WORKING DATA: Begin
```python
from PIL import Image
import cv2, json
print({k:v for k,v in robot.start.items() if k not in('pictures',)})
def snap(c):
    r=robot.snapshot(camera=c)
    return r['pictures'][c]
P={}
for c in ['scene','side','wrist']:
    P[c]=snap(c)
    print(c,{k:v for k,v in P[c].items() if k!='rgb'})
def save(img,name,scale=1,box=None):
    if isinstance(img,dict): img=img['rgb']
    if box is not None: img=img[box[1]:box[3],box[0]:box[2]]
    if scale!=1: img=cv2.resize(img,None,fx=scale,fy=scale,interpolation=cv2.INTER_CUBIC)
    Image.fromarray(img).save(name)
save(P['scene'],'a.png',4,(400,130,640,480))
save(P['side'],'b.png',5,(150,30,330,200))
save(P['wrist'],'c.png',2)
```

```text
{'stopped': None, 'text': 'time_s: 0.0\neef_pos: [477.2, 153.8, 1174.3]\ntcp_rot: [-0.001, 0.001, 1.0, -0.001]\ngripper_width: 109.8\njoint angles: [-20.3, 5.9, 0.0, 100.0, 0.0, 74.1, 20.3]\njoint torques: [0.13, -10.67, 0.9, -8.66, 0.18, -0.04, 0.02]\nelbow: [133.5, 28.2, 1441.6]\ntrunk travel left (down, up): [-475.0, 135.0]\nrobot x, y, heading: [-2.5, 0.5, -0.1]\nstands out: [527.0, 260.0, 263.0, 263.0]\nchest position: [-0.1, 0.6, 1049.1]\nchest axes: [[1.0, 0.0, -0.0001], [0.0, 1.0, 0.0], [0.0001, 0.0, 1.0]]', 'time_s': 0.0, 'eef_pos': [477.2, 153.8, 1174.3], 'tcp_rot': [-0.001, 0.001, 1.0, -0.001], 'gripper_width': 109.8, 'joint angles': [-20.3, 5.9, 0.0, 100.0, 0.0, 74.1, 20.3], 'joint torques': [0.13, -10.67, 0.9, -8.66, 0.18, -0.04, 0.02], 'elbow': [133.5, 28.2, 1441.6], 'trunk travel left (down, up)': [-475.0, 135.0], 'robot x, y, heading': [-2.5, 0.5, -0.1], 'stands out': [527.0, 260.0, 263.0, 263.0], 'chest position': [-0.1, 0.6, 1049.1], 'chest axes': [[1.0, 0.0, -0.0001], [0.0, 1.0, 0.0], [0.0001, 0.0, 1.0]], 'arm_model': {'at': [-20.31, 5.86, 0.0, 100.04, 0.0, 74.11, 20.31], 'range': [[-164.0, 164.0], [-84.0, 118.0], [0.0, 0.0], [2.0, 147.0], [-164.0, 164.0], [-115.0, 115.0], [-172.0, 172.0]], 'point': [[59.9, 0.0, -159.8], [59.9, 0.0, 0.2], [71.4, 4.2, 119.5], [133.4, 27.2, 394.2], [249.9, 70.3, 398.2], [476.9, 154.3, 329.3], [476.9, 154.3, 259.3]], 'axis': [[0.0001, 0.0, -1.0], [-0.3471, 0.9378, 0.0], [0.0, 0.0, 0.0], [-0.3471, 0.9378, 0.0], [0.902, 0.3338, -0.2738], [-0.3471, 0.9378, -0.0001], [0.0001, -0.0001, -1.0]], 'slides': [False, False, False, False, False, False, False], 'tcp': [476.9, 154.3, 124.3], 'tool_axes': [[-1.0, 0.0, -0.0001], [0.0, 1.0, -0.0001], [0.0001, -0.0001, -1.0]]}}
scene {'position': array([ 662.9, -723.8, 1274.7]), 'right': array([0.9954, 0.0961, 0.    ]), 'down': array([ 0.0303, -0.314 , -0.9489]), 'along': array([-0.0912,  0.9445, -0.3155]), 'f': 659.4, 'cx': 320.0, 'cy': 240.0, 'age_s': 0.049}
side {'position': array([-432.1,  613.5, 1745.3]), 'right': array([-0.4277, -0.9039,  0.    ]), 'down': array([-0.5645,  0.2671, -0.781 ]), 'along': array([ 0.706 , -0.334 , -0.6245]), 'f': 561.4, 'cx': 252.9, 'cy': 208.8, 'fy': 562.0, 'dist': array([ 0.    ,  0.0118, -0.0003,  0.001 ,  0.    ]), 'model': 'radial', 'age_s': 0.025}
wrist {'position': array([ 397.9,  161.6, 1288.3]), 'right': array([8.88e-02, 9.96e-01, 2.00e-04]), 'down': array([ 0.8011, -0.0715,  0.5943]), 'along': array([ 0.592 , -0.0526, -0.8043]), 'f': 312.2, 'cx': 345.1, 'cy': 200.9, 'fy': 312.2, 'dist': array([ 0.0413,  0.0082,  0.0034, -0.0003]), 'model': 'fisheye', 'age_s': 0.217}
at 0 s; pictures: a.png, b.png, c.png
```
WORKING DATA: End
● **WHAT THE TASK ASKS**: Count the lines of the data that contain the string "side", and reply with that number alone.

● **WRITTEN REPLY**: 3